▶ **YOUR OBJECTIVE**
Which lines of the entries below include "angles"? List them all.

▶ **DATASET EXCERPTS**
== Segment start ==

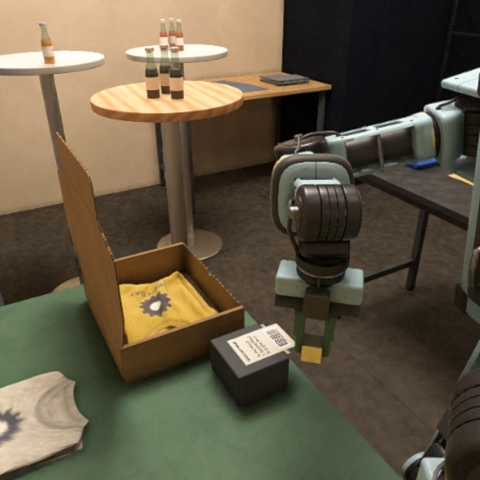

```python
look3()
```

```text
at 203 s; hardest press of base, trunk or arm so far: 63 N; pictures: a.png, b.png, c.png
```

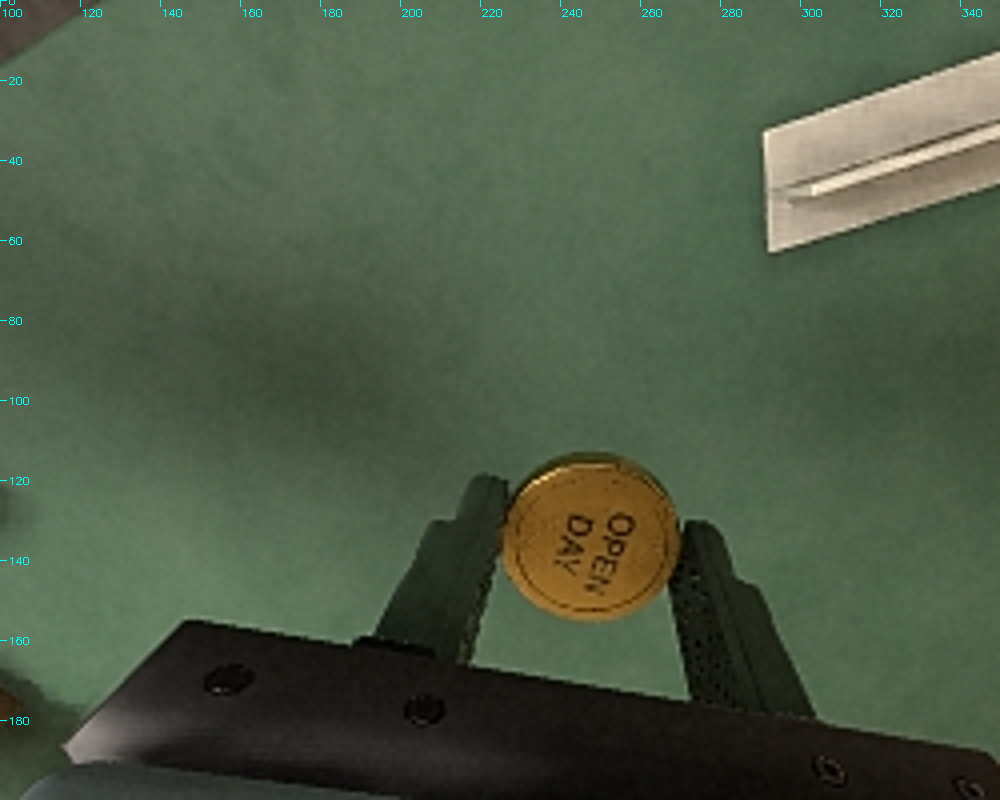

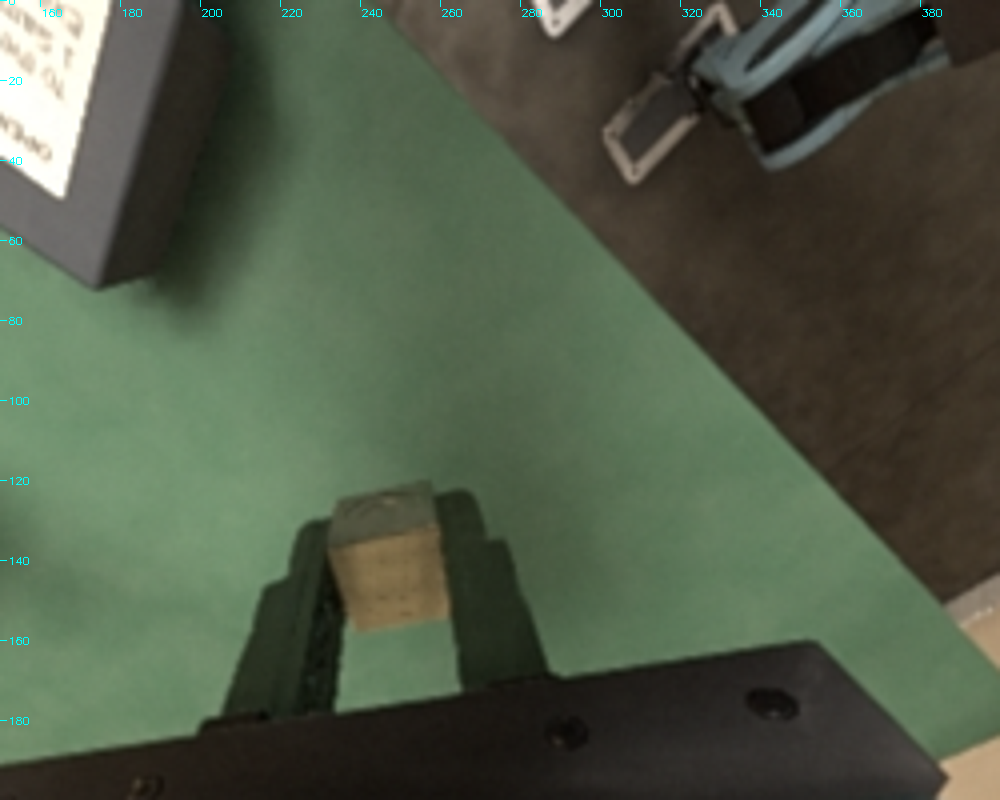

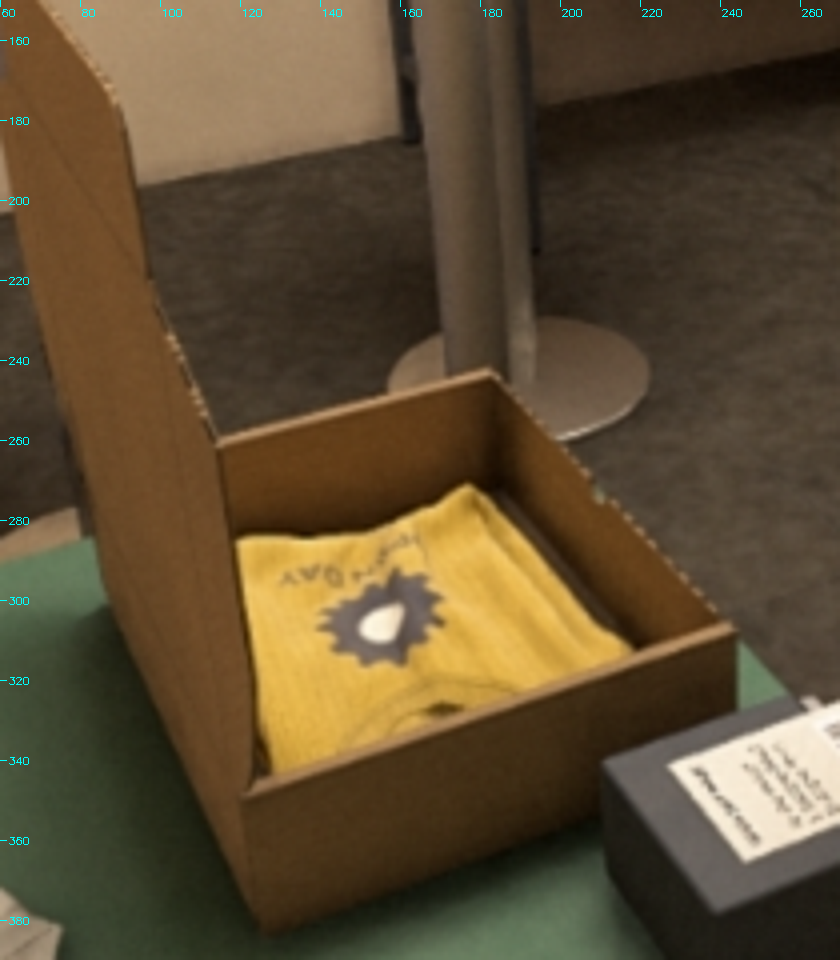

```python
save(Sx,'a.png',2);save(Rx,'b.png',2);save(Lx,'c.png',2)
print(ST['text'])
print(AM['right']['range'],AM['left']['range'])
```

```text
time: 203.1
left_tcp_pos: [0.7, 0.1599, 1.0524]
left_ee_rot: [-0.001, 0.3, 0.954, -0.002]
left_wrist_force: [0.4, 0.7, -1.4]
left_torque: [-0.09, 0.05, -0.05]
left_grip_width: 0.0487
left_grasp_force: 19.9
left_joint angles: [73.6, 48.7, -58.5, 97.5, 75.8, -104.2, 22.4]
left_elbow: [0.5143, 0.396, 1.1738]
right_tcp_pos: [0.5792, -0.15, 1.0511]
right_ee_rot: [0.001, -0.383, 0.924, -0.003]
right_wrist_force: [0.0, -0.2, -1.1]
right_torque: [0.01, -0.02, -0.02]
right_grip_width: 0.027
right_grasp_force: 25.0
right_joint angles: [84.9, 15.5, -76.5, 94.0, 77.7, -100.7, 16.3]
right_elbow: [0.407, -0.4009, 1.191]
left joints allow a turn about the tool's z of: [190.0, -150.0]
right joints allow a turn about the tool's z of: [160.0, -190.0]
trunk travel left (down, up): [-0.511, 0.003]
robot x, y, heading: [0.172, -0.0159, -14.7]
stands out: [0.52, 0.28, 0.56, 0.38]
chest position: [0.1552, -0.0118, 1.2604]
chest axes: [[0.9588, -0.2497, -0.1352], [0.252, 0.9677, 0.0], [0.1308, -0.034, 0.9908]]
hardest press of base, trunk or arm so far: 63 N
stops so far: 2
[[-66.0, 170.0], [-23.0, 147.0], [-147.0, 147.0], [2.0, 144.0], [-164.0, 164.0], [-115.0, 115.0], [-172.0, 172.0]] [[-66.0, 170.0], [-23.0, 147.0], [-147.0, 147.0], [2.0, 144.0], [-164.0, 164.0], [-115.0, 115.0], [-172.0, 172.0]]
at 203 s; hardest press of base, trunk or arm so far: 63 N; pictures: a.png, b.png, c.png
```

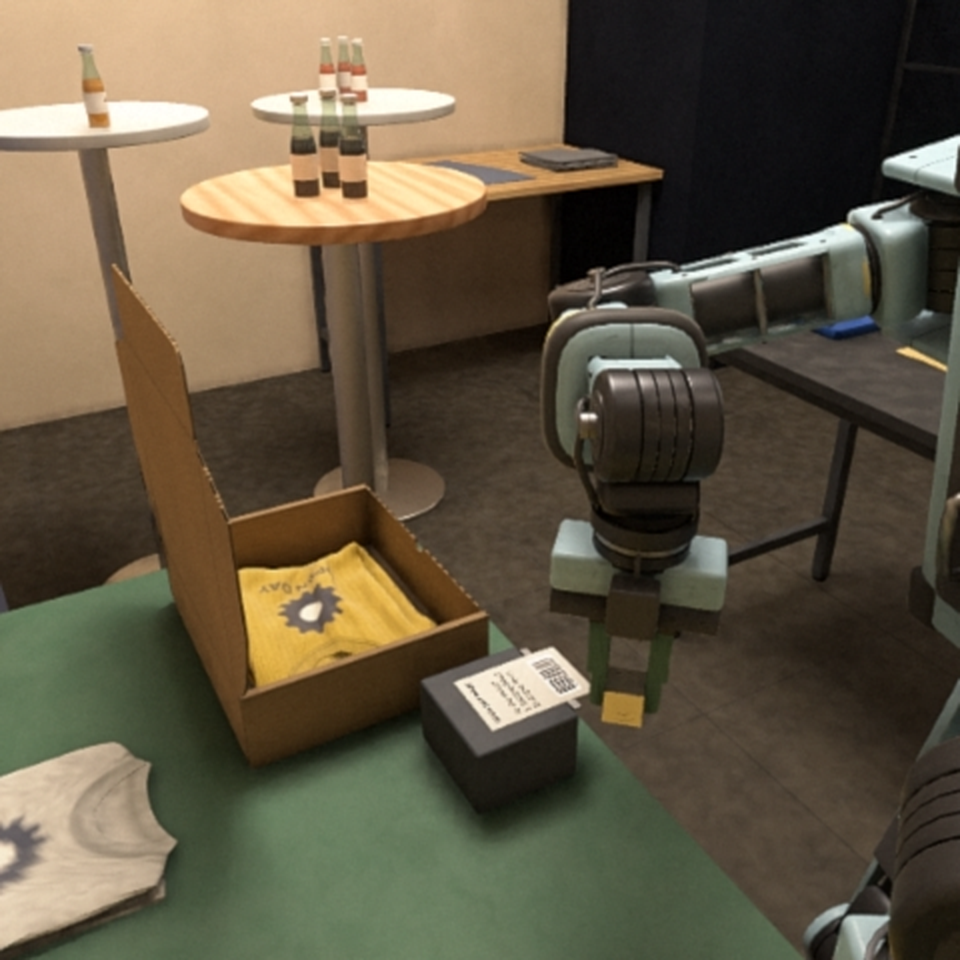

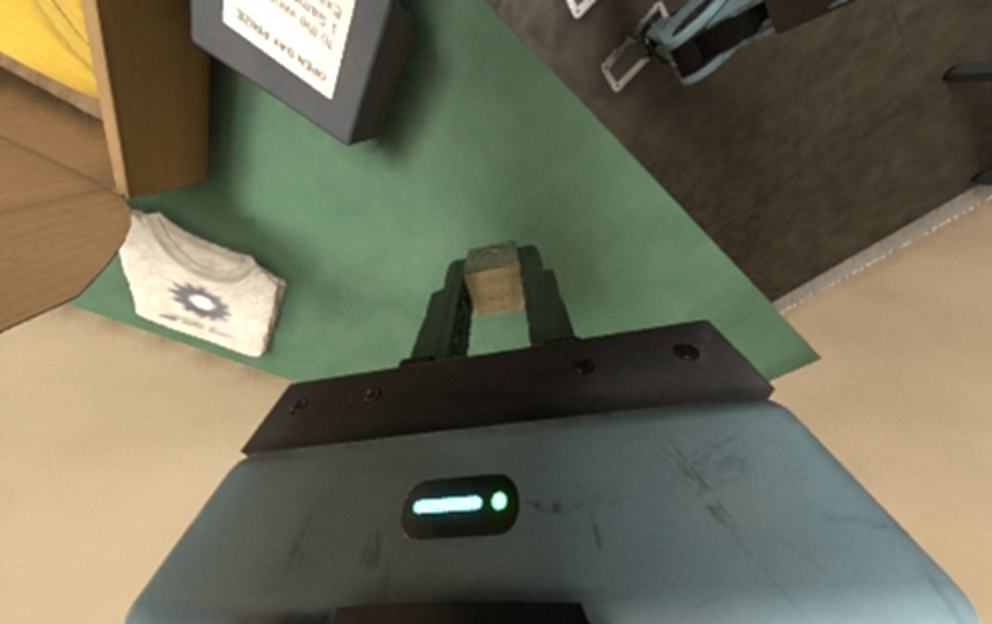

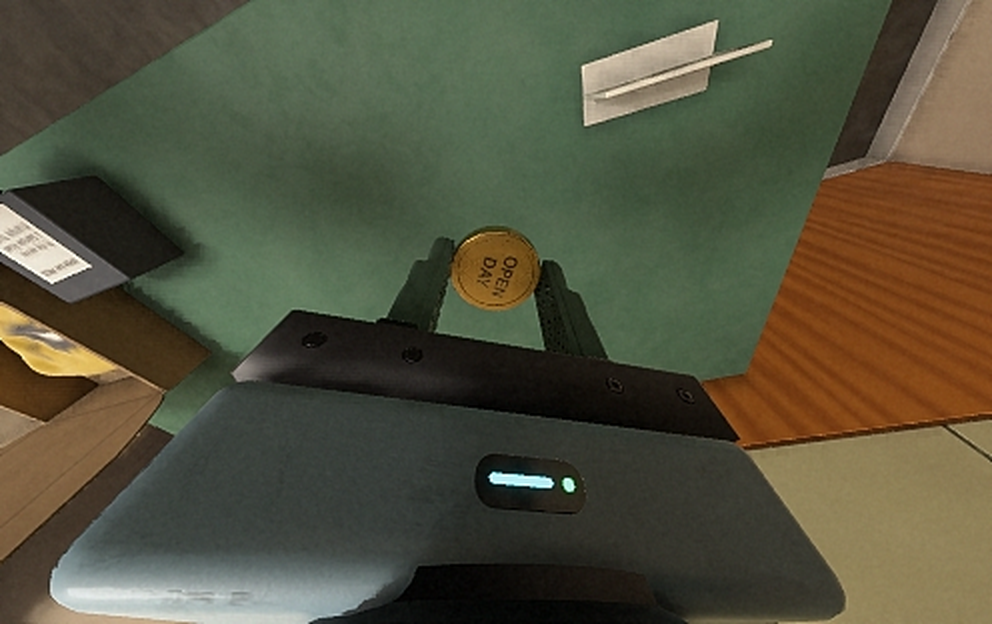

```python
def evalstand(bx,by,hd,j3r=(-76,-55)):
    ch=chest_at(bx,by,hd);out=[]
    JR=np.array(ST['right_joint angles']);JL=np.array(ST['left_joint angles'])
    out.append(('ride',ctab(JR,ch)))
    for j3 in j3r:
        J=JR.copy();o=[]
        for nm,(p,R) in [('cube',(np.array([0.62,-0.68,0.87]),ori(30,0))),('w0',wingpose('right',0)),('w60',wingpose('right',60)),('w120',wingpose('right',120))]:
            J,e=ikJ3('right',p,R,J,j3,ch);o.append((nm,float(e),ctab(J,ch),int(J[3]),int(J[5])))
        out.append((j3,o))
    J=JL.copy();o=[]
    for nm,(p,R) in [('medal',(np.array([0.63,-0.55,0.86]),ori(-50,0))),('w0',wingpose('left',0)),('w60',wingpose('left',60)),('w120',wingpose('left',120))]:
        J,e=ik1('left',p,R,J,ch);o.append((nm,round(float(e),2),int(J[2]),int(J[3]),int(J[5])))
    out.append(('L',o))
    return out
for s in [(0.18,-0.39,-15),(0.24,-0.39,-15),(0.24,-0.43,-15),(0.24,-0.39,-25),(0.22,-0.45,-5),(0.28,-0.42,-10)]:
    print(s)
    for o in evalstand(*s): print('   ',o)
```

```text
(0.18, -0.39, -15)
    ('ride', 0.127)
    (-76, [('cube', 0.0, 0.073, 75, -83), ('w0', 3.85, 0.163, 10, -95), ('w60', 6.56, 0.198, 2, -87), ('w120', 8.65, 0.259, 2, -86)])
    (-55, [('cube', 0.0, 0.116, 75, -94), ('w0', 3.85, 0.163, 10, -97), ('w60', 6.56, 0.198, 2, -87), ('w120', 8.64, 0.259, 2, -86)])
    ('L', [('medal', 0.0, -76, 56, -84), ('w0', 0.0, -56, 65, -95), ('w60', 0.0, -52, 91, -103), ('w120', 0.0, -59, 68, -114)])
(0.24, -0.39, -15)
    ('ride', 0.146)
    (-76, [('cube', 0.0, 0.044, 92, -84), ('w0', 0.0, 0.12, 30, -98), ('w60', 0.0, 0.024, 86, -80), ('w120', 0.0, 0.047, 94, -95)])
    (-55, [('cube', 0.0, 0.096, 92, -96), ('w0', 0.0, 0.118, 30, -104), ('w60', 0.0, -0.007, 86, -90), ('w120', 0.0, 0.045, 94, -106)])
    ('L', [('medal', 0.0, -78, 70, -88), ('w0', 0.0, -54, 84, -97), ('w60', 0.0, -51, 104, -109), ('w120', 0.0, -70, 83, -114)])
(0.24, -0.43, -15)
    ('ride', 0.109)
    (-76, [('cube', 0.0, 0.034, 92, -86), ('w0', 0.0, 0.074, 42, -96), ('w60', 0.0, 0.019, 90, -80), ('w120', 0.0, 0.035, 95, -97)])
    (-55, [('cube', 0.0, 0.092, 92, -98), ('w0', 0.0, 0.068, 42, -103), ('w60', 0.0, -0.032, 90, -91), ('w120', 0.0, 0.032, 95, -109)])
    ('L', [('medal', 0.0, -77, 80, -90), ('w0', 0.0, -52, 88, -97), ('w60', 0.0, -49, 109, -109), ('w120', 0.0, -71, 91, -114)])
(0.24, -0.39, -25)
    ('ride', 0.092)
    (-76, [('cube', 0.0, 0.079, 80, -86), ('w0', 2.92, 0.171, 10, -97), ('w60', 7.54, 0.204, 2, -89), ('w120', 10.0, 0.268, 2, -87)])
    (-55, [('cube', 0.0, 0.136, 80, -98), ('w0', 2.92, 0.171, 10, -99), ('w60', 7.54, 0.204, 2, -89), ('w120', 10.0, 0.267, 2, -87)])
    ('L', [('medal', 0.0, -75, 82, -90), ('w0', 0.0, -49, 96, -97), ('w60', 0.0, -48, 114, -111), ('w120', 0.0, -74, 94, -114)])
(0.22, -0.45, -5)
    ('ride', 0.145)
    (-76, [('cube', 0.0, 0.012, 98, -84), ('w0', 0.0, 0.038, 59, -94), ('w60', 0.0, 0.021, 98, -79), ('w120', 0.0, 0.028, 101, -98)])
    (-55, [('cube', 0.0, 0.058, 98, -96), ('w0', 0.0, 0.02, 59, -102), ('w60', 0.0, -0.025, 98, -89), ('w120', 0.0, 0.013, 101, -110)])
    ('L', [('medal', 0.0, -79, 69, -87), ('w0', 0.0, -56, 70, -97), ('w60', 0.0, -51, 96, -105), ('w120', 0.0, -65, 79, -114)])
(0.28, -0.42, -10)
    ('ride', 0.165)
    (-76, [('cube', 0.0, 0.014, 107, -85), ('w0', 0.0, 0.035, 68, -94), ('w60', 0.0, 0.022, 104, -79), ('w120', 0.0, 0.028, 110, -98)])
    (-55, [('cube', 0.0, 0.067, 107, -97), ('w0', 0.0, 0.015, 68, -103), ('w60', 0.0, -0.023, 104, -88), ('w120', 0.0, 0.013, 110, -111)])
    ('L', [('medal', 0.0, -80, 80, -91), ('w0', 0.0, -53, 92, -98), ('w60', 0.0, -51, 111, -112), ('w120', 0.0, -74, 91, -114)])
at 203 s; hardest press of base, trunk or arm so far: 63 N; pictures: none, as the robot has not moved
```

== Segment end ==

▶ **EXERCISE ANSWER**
left_joint angles: [73.6, 48.7, -58.5, 97.5, 75.8, -104.2, 22.4]
right_joint angles: [84.9, 15.5, -76.5, 94.0, 77.7, -100.7, 16.3]
    JR=np.array(ST['right_joint angles']);JL=np.array(ST['left_joint angles'])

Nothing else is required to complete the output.